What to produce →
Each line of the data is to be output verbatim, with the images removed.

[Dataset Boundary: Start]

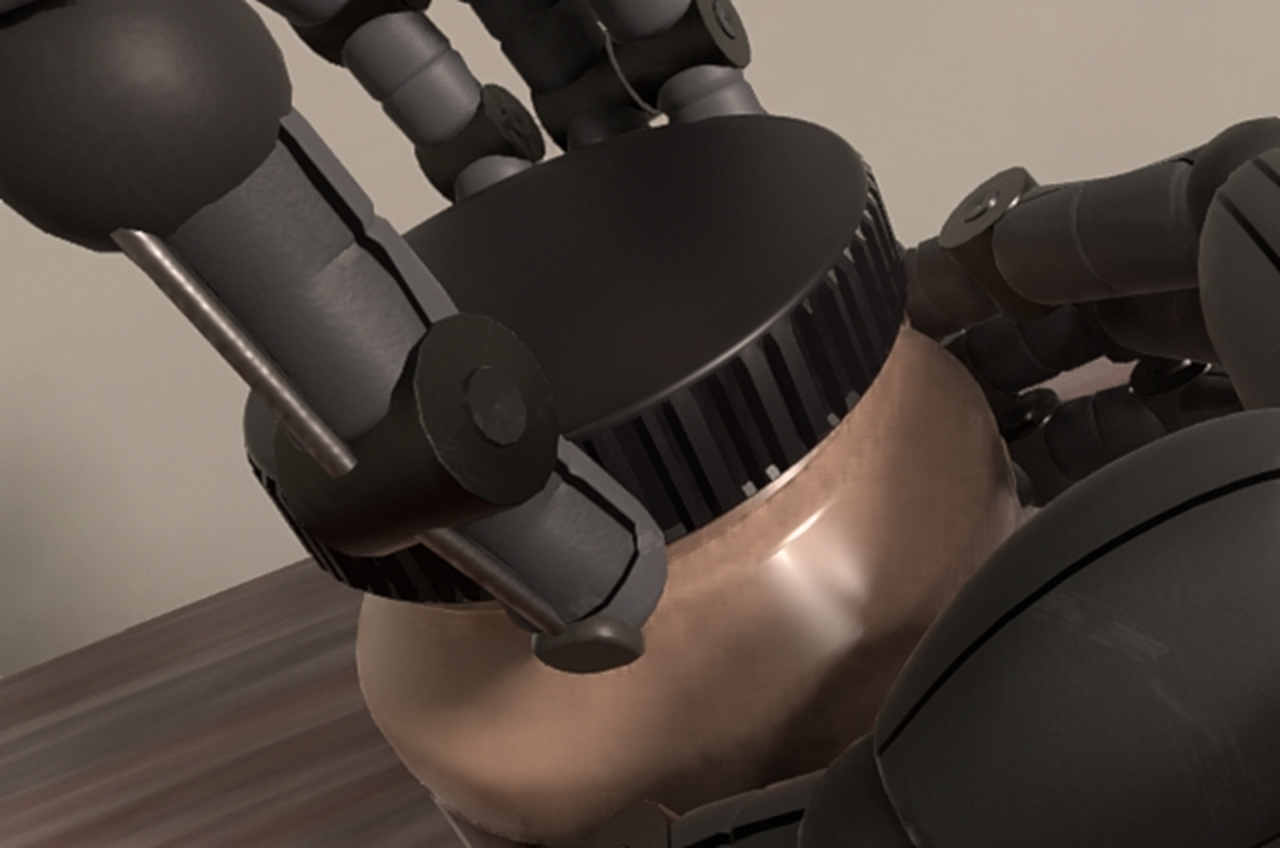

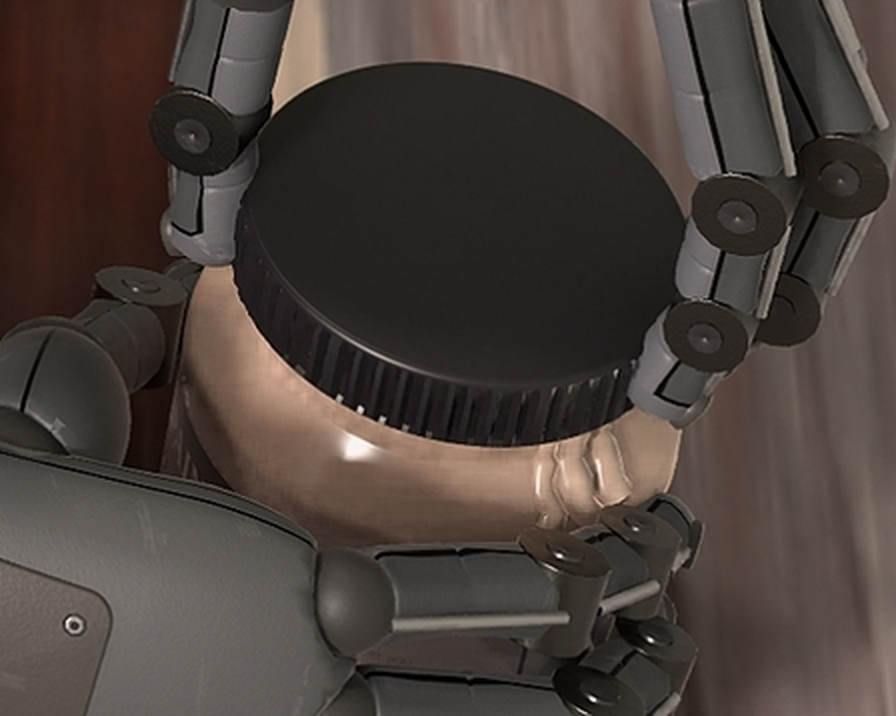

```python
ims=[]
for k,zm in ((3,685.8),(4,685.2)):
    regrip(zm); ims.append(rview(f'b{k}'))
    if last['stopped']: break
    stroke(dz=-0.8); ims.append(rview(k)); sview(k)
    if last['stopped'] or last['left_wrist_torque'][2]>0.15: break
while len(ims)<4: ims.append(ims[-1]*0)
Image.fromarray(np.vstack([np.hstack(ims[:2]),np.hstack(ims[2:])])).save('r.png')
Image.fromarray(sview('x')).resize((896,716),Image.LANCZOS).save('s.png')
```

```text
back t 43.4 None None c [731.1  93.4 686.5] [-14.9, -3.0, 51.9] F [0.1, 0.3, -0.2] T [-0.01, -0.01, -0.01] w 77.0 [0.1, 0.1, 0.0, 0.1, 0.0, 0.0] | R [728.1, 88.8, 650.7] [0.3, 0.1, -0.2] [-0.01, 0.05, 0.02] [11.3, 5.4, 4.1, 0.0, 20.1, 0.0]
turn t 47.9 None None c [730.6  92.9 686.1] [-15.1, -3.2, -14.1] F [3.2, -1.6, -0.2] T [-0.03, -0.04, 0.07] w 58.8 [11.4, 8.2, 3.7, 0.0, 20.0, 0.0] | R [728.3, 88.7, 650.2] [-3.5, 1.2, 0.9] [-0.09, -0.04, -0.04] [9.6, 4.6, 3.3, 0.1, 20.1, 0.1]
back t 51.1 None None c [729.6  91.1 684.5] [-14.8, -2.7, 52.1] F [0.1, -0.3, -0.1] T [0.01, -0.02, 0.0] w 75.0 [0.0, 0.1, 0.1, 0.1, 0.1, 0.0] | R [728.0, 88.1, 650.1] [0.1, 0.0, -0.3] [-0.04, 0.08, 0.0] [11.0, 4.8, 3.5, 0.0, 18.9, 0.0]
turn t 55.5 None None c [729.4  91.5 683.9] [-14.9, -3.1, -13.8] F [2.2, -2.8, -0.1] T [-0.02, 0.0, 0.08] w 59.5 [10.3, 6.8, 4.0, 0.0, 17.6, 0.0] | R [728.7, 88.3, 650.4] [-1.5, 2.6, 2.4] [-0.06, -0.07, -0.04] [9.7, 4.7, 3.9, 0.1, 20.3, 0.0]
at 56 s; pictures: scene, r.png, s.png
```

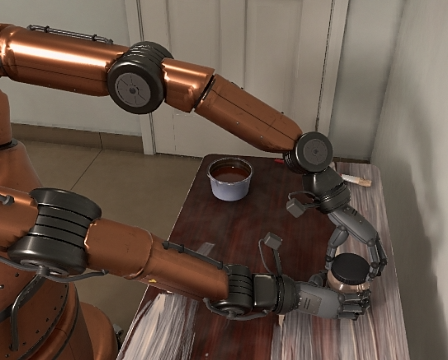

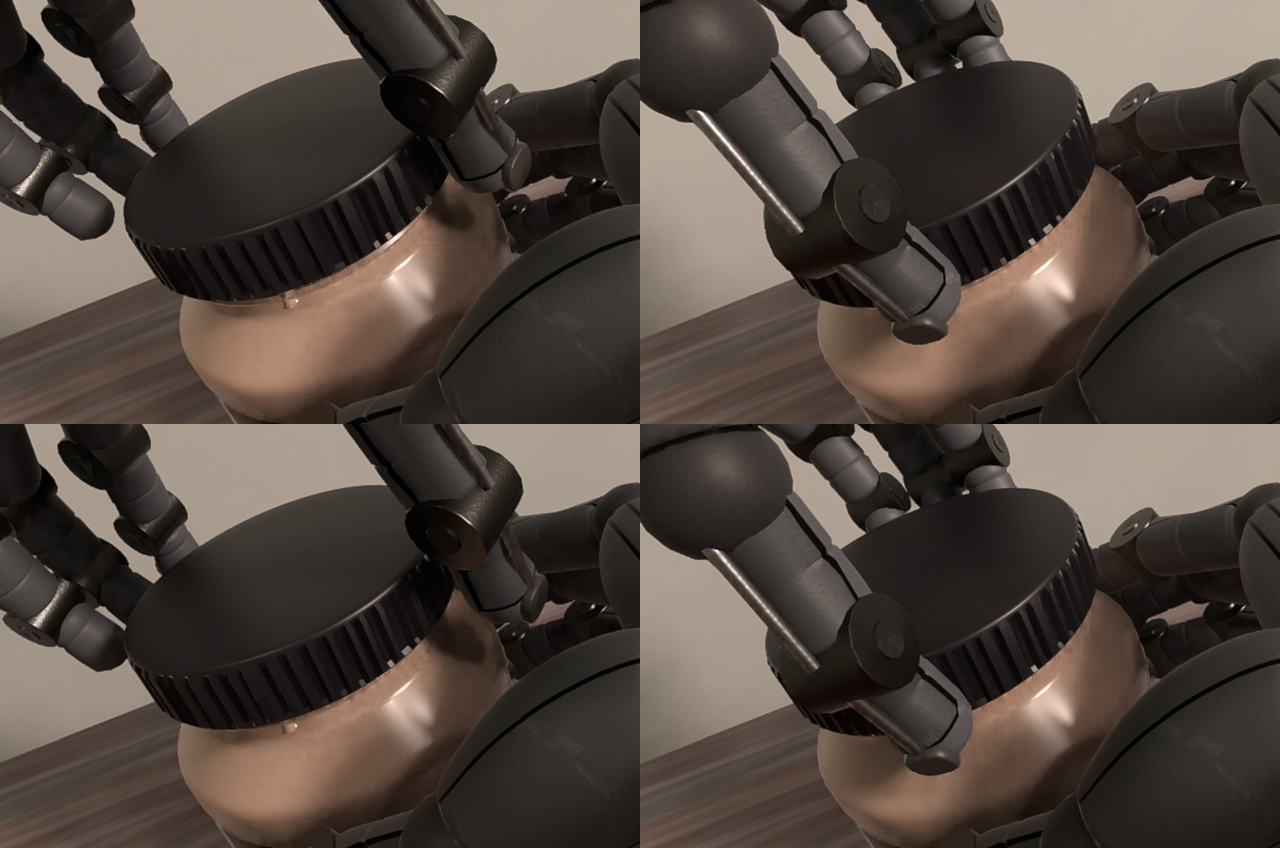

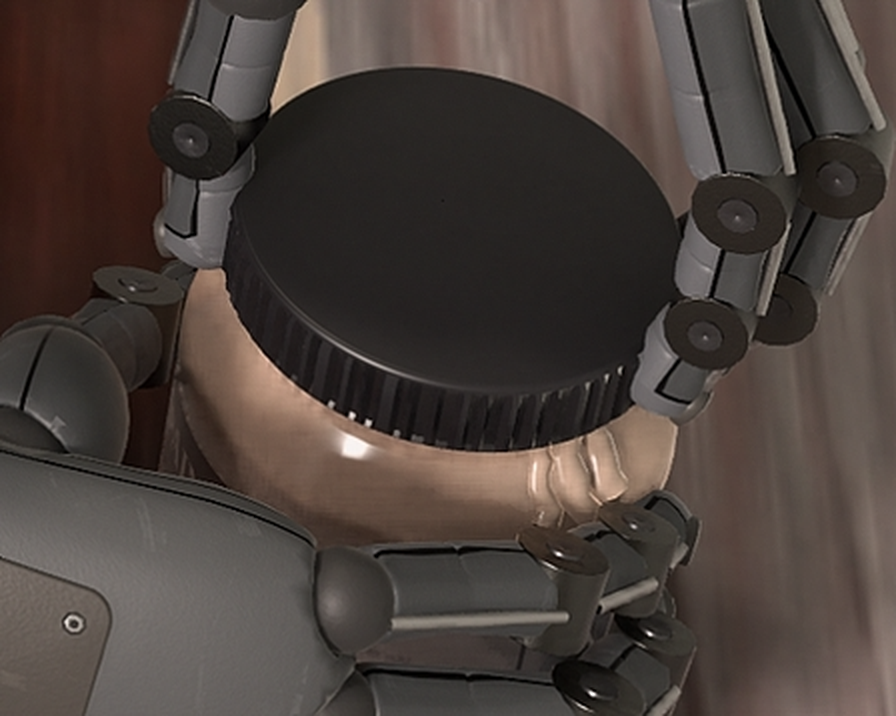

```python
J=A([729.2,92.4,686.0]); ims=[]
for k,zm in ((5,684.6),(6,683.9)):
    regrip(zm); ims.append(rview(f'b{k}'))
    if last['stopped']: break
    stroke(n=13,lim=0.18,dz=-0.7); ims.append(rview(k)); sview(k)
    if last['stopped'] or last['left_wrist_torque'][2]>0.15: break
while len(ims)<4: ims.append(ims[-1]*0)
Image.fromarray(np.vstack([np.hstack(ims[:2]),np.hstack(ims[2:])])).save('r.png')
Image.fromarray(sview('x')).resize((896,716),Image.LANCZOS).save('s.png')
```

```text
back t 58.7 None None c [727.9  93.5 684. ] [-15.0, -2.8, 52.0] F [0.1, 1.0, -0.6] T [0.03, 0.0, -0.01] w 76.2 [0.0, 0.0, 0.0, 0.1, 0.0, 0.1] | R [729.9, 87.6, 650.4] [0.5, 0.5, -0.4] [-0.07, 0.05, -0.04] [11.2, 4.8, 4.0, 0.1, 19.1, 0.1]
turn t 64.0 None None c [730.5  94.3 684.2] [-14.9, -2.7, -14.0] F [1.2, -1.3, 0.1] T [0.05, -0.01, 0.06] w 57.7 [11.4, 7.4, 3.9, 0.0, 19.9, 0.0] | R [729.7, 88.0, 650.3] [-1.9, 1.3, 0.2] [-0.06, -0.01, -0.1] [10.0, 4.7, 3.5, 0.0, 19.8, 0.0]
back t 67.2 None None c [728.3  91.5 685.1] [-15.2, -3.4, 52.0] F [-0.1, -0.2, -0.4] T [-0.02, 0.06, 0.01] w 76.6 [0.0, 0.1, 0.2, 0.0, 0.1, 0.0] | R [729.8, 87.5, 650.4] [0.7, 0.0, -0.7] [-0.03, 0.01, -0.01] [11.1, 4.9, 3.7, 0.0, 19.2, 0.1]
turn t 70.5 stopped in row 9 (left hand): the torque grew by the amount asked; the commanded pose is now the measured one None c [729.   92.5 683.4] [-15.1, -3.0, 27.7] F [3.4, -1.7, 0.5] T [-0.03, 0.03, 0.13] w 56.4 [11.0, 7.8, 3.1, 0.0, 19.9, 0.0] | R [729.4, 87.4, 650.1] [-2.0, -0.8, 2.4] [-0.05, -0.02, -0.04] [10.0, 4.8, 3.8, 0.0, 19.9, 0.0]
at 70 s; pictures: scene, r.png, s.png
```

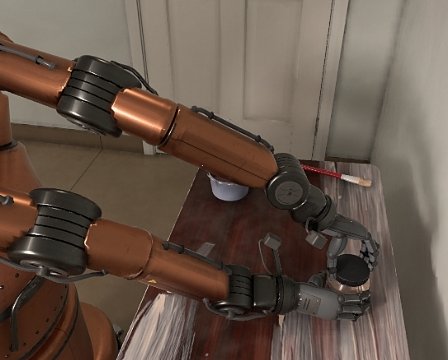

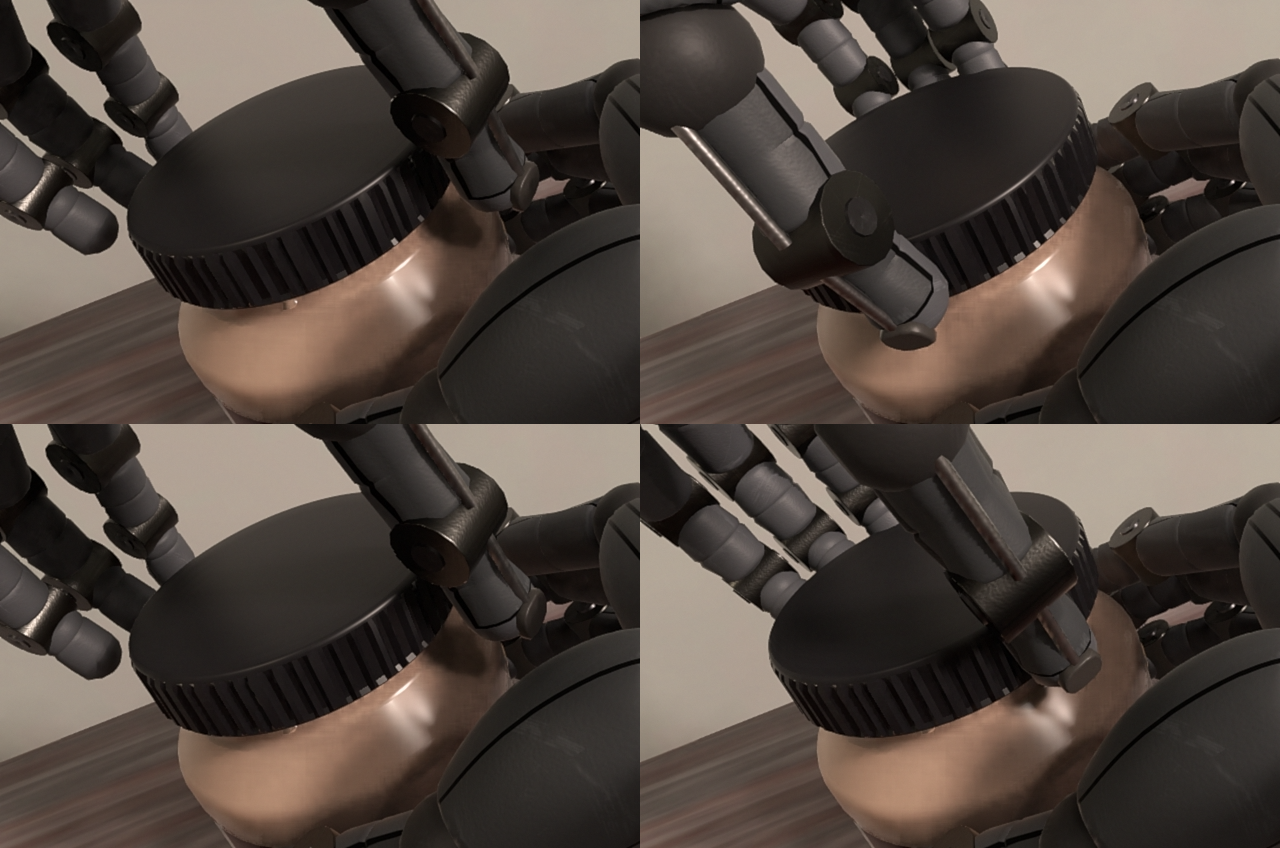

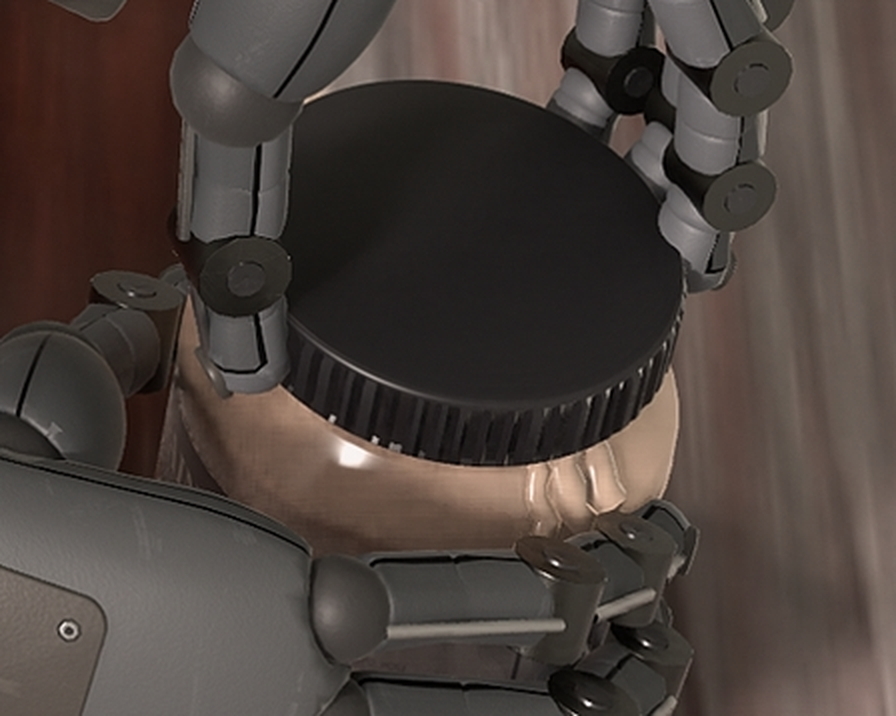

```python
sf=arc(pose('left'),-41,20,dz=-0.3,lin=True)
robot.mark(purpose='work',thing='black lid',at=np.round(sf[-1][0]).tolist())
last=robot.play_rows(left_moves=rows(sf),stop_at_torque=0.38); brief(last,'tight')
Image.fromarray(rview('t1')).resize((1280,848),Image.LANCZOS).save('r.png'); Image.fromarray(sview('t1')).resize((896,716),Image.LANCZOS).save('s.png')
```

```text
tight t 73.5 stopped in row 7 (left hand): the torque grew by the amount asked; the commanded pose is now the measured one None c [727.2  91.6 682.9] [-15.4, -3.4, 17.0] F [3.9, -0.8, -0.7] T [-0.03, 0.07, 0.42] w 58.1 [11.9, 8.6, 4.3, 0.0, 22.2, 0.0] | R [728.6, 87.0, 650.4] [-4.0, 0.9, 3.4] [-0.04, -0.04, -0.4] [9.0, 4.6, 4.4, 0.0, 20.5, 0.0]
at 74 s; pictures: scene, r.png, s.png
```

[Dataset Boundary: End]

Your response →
```python
ims=[]
for k,zm in ((3,685.8),(4,685.2)):
    regrip(zm); ims.append(rview(f'b{k}'))
    if last['stopped']: break
    stroke(dz=-0.8); ims.append(rview(k)); sview(k)
    if last['stopped'] or last['left_wrist_torque'][2]>0.15: break
while len(ims)<4: ims.append(ims[-1]*0)
Image.fromarray(np.vstack([np.hstack(ims[:2]),np.hstack(ims[2:])])).save('r.png')
Image.fromarray(sview('x')).resize((896,716),Image.LANCZOS).save('s.png')
```

```text
back t 43.4 None None c [731.1  93.4 686.5] [-14.9, -3.0, 51.9] F [0.1, 0.3, -0.2] T [-0.01, -0.01, -0.01] w 77.0 [0.1, 0.1, 0.0, 0.1, 0.0, 0.0] | R [728.1, 88.8, 650.7] [0.3, 0.1, -0.2] [-0.01, 0.05, 0.02] [11.3, 5.4, 4.1, 0.0, 20.1, 0.0]
turn t 47.9 None None c [730.6  92.9 686.1] [-15.1, -3.2, -14.1] F [3.2, -1.6, -0.2] T [-0.03, -0.04, 0.07] w 58.8 [11.4, 8.2, 3.7, 0.0, 20.0, 0.0] | R [728.3, 88.7, 650.2] [-3.5, 1.2, 0.9] [-0.09, -0.04, -0.04] [9.6, 4.6, 3.3, 0.1, 20.1, 0.1]
back t 51.1 None None c [729.6  91.1 684.5] [-14.8, -2.7, 52.1] F [0.1, -0.3, -0.1] T [0.01, -0.02, 0.0] w 75.0 [0.0, 0.1, 0.1, 0.1, 0.1, 0.0] | R [728.0, 88.1, 650.1] [0.1, 0.0, -0.3] [-0.04, 0.08, 0.0] [11.0, 4.8, 3.5, 0.0, 18.9, 0.0]
turn t 55.5 None None c [729.4  91.5 683.9] [-14.9, -3.1, -13.8] F [2.2, -2.8, -0.1] T [-0.02, 0.0, 0.08] w 59.5 [10.3, 6.8, 4.0, 0.0, 17.6, 0.0] | R [728.7, 88.3, 650.4] [-1.5, 2.6, 2.4] [-0.06, -0.07, -0.04] [9.7, 4.7, 3.9, 0.1, 20.3, 0.0]
at 56 s; pictures: scene, r.png, s.png
```




```python
J=A([729.2,92.4,686.0]); ims=[]
for k,zm in ((5,684.6),(6,683.9)):
    regrip(zm); ims.append(rview(f'b{k}'))
    if last['stopped']: break
    stroke(n=13,lim=0.18,dz=-0.7); ims.append(rview(k)); sview(k)
    if last['stopped'] or last['left_wrist_torque'][2]>0.15: break
while len(ims)<4: ims.append(ims[-1]*0)
Image.fromarray(np.vstack([np.hstack(ims[:2]),np.hstack(ims[2:])])).save('r.png')
Image.fromarray(sview('x')).resize((896,716),Image.LANCZOS).save('s.png')
```

```text
back t 58.7 None None c [727.9  93.5 684. ] [-15.0, -2.8, 52.0] F [0.1, 1.0, -0.6] T [0.03, 0.0, -0.01] w 76.2 [0.0, 0.0, 0.0, 0.1, 0.0, 0.1] | R [729.9, 87.6, 650.4] [0.5, 0.5, -0.4] [-0.07, 0.05, -0.04] [11.2, 4.8, 4.0, 0.1, 19.1, 0.1]
turn t 64.0 None None c [730.5  94.3 684.2] [-14.9, -2.7, -14.0] F [1.2, -1.3, 0.1] T [0.05, -0.01, 0.06] w 57.7 [11.4, 7.4, 3.9, 0.0, 19.9, 0.0] | R [729.7, 88.0, 650.3] [-1.9, 1.3, 0.2] [-0.06, -0.01, -0.1] [10.0, 4.7, 3.5, 0.0, 19.8, 0.0]
back t 67.2 None None c [728.3  91.5 685.1] [-15.2, -3.4, 52.0] F [-0.1, -0.2, -0.4] T [-0.02, 0.06, 0.01] w 76.6 [0.0, 0.1, 0.2, 0.0, 0.1, 0.0] | R [729.8, 87.5, 650.4] [0.7, 0.0, -0.7] [-0.03, 0.01, -0.01] [11.1, 4.9, 3.7, 0.0, 19.2, 0.1]
turn t 70.5 stopped in row 9 (left hand): the torque grew by the amount asked; the commanded pose is now the measured one None c [729.   92.5 683.4] [-15.1, -3.0, 27.7] F [3.4, -1.7, 0.5] T [-0.03, 0.03, 0.13] w 56.4 [11.0, 7.8, 3.1, 0.0, 19.9, 0.0] | R [729.4, 87.4, 650.1] [-2.0, -0.8, 2.4] [-0.05, -0.02, -0.04] [10.0, 4.8, 3.8, 0.0, 19.9, 0.0]
at 70 s; pictures: scene, r.png, s.png
```




```python
sf=arc(pose('left'),-41,20,dz=-0.3,lin=True)
robot.mark(purpose='work',thing='black lid',at=np.round(sf[-1][0]).tolist())
last=robot.play_rows(left_moves=rows(sf),stop_at_torque=0.38); brief(last,'tight')
Image.fromarray(rview('t1')).resize((1280,848),Image.LANCZOS).save('r.png'); Image.fromarray(sview('t1')).resize((896,716),Image.LANCZOS).save('s.png')
```

```text
tight t 73.5 stopped in row 7 (left hand): the torque grew by the amount asked; the commanded pose is now the measured one None c [727.2  91.6 682.9] [-15.4, -3.4, 17.0] F [3.9, -0.8, -0.7] T [-0.03, 0.07, 0.42] w 58.1 [11.9, 8.6, 4.3, 0.0, 22.2, 0.0] | R [728.6, 87.0, 650.4] [-4.0, 0.9, 3.4] [-0.04, -0.04, -0.4] [9.0, 4.6, 4.4, 0.0, 20.5, 0.0]
at 74 s; pictures: scene, r.png, s.png
```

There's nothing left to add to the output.